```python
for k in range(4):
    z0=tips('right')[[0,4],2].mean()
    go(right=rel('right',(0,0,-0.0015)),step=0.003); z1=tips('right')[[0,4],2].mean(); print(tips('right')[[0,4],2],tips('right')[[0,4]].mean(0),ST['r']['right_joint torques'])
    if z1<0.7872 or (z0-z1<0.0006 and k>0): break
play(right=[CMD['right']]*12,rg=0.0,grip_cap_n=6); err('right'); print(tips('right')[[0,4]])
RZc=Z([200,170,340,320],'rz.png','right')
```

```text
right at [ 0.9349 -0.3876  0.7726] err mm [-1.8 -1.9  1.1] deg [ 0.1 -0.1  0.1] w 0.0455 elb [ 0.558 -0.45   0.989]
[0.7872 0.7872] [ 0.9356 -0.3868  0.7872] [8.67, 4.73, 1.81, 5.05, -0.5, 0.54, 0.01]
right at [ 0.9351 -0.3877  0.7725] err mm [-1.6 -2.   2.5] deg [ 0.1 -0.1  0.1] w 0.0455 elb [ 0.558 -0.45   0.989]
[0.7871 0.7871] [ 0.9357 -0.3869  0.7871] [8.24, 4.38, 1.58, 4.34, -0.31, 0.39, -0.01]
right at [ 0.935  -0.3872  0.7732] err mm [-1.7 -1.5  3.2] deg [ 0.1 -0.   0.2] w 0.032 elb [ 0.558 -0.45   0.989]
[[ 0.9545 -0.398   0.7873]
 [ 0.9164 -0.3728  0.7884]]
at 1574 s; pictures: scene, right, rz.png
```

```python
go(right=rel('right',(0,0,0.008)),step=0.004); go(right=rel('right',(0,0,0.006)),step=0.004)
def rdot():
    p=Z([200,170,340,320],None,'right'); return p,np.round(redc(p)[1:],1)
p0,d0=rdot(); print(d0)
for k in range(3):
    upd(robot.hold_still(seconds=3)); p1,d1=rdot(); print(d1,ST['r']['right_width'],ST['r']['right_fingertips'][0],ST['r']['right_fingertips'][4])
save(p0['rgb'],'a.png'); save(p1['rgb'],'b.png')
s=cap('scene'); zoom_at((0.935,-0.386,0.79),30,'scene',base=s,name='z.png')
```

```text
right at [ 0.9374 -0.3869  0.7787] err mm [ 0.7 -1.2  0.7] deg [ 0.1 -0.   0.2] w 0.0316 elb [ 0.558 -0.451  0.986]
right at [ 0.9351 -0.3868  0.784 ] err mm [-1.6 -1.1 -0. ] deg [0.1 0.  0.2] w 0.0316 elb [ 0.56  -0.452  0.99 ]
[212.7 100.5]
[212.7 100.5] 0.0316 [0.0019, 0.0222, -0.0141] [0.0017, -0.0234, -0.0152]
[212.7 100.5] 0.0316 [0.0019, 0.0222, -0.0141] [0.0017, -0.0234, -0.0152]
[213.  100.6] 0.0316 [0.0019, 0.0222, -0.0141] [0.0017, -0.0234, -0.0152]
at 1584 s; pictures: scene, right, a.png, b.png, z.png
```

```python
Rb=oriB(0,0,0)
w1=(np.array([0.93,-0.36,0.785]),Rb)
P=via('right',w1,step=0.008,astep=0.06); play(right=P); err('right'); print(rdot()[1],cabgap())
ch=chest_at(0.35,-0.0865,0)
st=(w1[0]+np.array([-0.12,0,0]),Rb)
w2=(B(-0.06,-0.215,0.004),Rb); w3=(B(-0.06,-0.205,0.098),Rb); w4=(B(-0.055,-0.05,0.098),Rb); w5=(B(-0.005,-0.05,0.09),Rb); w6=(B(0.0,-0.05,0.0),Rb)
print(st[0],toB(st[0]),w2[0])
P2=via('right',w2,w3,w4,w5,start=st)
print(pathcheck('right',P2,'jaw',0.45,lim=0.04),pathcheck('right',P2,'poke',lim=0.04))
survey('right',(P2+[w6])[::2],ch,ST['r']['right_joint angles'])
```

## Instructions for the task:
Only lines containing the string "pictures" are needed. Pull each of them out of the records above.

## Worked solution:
at 1574 s; pictures: scene, right, rz.png
at 1584 s; pictures: scene, right, a.png, b.png, z.png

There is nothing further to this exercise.